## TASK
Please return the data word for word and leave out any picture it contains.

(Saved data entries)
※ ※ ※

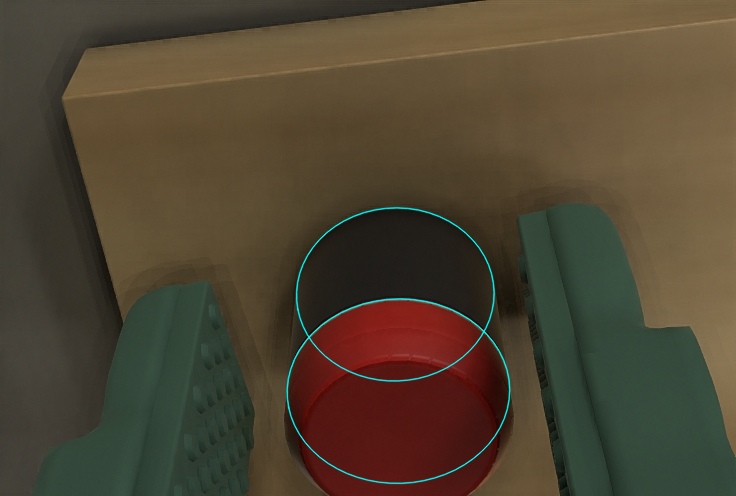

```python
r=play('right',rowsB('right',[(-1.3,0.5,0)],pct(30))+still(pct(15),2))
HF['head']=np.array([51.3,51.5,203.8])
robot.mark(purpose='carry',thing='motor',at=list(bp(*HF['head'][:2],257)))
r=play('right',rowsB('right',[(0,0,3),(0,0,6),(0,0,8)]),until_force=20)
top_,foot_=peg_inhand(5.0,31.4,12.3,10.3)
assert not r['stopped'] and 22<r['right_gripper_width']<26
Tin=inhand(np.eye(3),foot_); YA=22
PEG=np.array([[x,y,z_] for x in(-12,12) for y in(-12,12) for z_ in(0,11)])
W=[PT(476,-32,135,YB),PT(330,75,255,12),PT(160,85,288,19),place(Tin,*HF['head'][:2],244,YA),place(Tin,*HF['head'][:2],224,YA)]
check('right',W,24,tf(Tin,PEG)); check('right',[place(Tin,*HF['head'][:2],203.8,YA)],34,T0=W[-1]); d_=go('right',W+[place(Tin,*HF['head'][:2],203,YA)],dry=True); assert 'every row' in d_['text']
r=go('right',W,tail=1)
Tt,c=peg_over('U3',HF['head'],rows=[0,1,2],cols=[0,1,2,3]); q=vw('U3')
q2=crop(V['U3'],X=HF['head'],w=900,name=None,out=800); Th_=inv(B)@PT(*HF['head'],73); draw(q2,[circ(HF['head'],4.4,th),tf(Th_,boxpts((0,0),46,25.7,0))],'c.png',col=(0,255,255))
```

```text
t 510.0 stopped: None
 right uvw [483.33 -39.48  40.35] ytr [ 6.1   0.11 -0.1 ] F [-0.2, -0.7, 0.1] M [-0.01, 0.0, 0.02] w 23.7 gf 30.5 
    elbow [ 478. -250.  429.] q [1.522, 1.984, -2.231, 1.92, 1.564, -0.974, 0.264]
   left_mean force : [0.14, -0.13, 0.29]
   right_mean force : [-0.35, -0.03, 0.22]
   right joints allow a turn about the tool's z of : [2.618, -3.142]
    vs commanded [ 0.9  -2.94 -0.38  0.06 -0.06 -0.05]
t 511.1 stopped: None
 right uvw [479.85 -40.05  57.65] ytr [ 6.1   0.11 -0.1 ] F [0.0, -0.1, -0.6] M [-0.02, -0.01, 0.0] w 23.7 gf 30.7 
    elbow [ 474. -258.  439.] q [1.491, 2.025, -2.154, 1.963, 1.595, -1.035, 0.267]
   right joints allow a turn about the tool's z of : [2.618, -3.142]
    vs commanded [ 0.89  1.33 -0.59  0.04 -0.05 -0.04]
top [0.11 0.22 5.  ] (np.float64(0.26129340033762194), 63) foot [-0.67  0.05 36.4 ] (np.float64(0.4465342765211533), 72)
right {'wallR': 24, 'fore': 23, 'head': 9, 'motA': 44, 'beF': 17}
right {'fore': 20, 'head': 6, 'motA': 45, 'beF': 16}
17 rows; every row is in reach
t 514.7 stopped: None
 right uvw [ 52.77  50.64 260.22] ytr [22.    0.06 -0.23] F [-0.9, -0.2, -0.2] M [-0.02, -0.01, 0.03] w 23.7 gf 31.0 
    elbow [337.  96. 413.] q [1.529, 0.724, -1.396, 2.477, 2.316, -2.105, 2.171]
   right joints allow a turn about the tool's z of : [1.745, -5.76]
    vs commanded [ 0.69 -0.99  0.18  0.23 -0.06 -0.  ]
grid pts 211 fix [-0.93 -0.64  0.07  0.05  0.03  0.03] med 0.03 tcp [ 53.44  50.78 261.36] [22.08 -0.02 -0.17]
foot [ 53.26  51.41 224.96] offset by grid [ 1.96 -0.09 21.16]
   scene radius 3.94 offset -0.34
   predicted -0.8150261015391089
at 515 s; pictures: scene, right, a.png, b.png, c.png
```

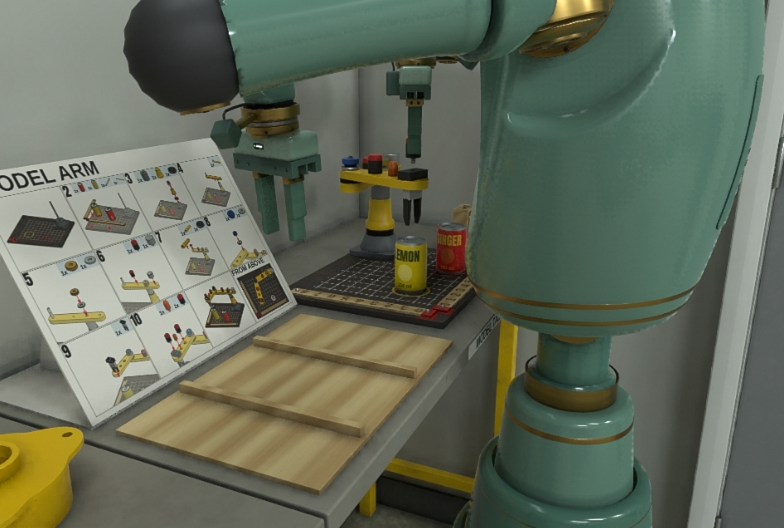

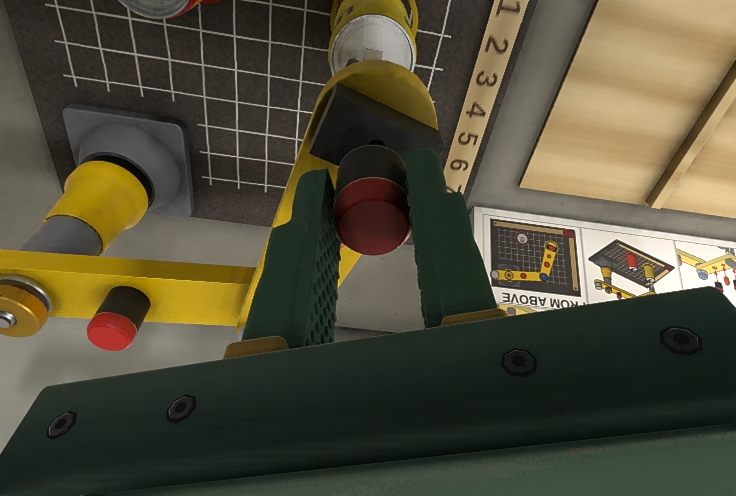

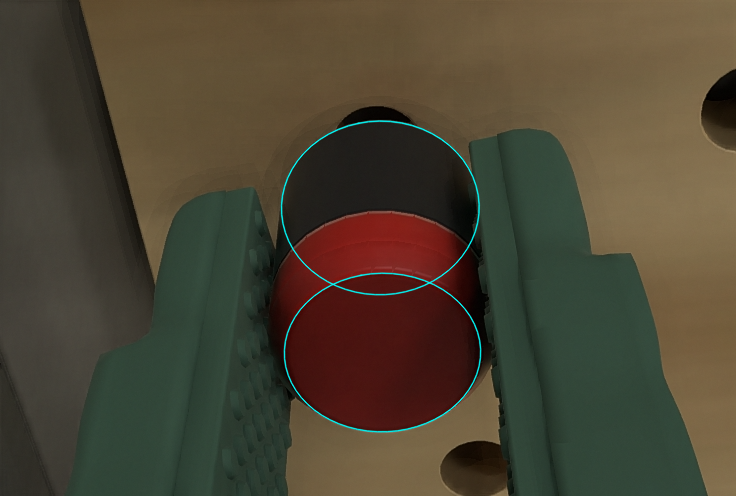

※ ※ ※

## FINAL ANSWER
```python
r=play('right',rowsB('right',[(-1.3,0.5,0)],pct(30))+still(pct(15),2))
HF['head']=np.array([51.3,51.5,203.8])
robot.mark(purpose='carry',thing='motor',at=list(bp(*HF['head'][:2],257)))
r=play('right',rowsB('right',[(0,0,3),(0,0,6),(0,0,8)]),until_force=20)
top_,foot_=peg_inhand(5.0,31.4,12.3,10.3)
assert not r['stopped'] and 22<r['right_gripper_width']<26
Tin=inhand(np.eye(3),foot_); YA=22
PEG=np.array([[x,y,z_] for x in(-12,12) for y in(-12,12) for z_ in(0,11)])
W=[PT(476,-32,135,YB),PT(330,75,255,12),PT(160,85,288,19),place(Tin,*HF['head'][:2],244,YA),place(Tin,*HF['head'][:2],224,YA)]
check('right',W,24,tf(Tin,PEG)); check('right',[place(Tin,*HF['head'][:2],203.8,YA)],34,T0=W[-1]); d_=go('right',W+[place(Tin,*HF['head'][:2],203,YA)],dry=True); assert 'every row' in d_['text']
r=go('right',W,tail=1)
Tt,c=peg_over('U3',HF['head'],rows=[0,1,2],cols=[0,1,2,3]); q=vw('U3')
q2=crop(V['U3'],X=HF['head'],w=900,name=None,out=800); Th_=inv(B)@PT(*HF['head'],73); draw(q2,[circ(HF['head'],4.4,th),tf(Th_,boxpts((0,0),46,25.7,0))],'c.png',col=(0,255,255))
```

```text
t 510.0 stopped: None
 right uvw [483.33 -39.48  40.35] ytr [ 6.1   0.11 -0.1 ] F [-0.2, -0.7, 0.1] M [-0.01, 0.0, 0.02] w 23.7 gf 30.5 
    elbow [ 478. -250.  429.] q [1.522, 1.984, -2.231, 1.92, 1.564, -0.974, 0.264]
   left_mean force : [0.14, -0.13, 0.29]
   right_mean force : [-0.35, -0.03, 0.22]
   right joints allow a turn about the tool's z of : [2.618, -3.142]
    vs commanded [ 0.9  -2.94 -0.38  0.06 -0.06 -0.05]
t 511.1 stopped: None
 right uvw [479.85 -40.05  57.65] ytr [ 6.1   0.11 -0.1 ] F [0.0, -0.1, -0.6] M [-0.02, -0.01, 0.0] w 23.7 gf 30.7 
    elbow [ 474. -258.  439.] q [1.491, 2.025, -2.154, 1.963, 1.595, -1.035, 0.267]
   right joints allow a turn about the tool's z of : [2.618, -3.142]
    vs commanded [ 0.89  1.33 -0.59  0.04 -0.05 -0.04]
top [0.11 0.22 5.  ] (np.float64(0.26129340033762194), 63) foot [-0.67  0.05 36.4 ] (np.float64(0.4465342765211533), 72)
right {'wallR': 24, 'fore': 23, 'head': 9, 'motA': 44, 'beF': 17}
right {'fore': 20, 'head': 6, 'motA': 45, 'beF': 16}
17 rows; every row is in reach
t 514.7 stopped: None
 right uvw [ 52.77  50.64 260.22] ytr [22.    0.06 -0.23] F [-0.9, -0.2, -0.2] M [-0.02, -0.01, 0.03] w 23.7 gf 31.0 
    elbow [337.  96. 413.] q [1.529, 0.724, -1.396, 2.477, 2.316, -2.105, 2.171]
   right joints allow a turn about the tool's z of : [1.745, -5.76]
    vs commanded [ 0.69 -0.99  0.18  0.23 -0.06 -0.  ]
grid pts 211 fix [-0.93 -0.64  0.07  0.05  0.03  0.03] med 0.03 tcp [ 53.44  50.78 261.36] [22.08 -0.02 -0.17]
foot [ 53.26  51.41 224.96] offset by grid [ 1.96 -0.09 21.16]
   scene radius 3.94 offset -0.34
   predicted -0.8150261015391089
at 515 s; pictures: scene, right, a.png, b.png, c.png
```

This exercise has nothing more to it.